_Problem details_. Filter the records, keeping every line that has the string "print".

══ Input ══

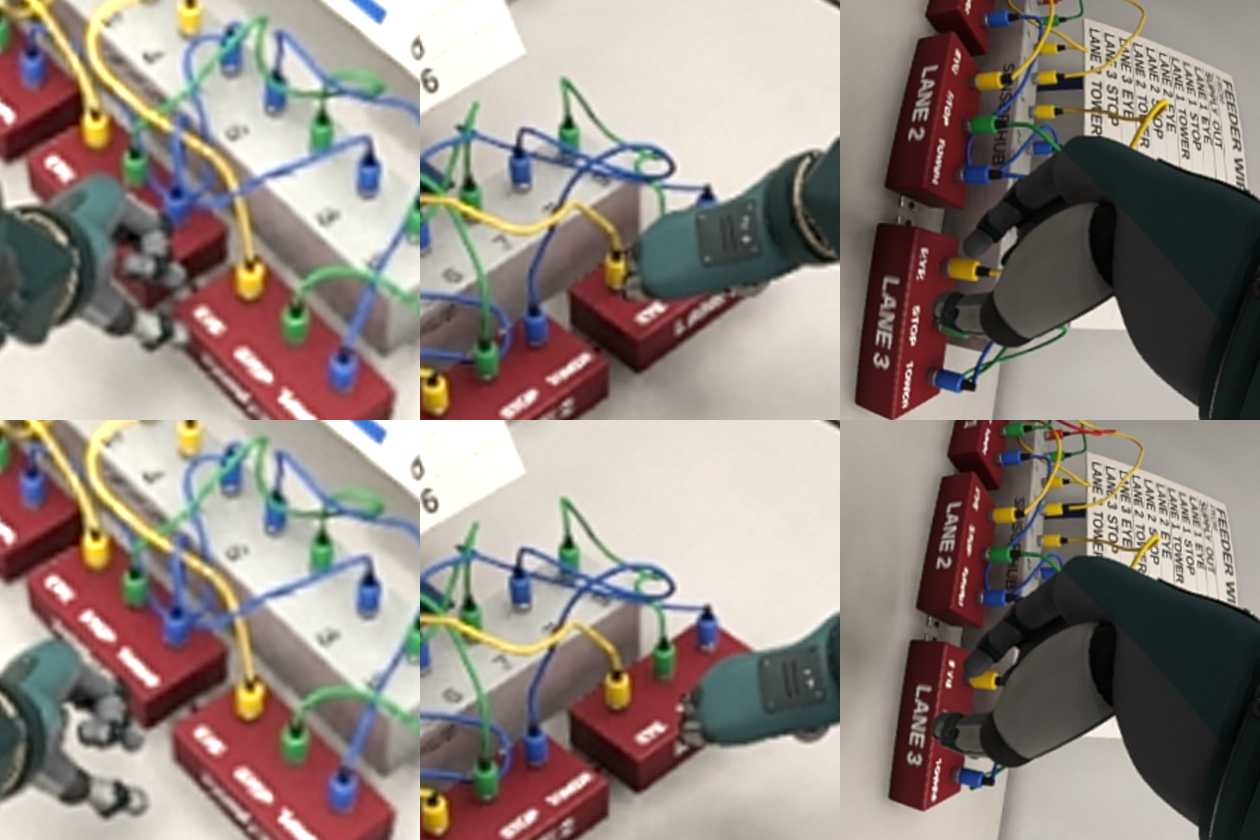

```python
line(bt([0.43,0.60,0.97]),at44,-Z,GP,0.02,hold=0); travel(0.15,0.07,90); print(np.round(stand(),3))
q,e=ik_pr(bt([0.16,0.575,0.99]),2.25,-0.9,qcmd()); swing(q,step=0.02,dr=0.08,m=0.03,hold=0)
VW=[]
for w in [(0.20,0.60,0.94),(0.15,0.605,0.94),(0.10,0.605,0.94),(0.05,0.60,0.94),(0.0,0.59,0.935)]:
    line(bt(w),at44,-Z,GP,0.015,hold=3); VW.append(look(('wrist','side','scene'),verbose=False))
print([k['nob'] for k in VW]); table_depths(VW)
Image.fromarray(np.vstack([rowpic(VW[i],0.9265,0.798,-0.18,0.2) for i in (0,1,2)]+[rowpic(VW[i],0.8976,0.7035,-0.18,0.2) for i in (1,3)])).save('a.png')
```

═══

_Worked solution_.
line(bt([0.43,0.60,0.97]),at44,-Z,GP,0.02,hold=0); travel(0.15,0.07,90); print(np.round(stand(),3))
print([k['nob'] for k in VW]); table_depths(VW)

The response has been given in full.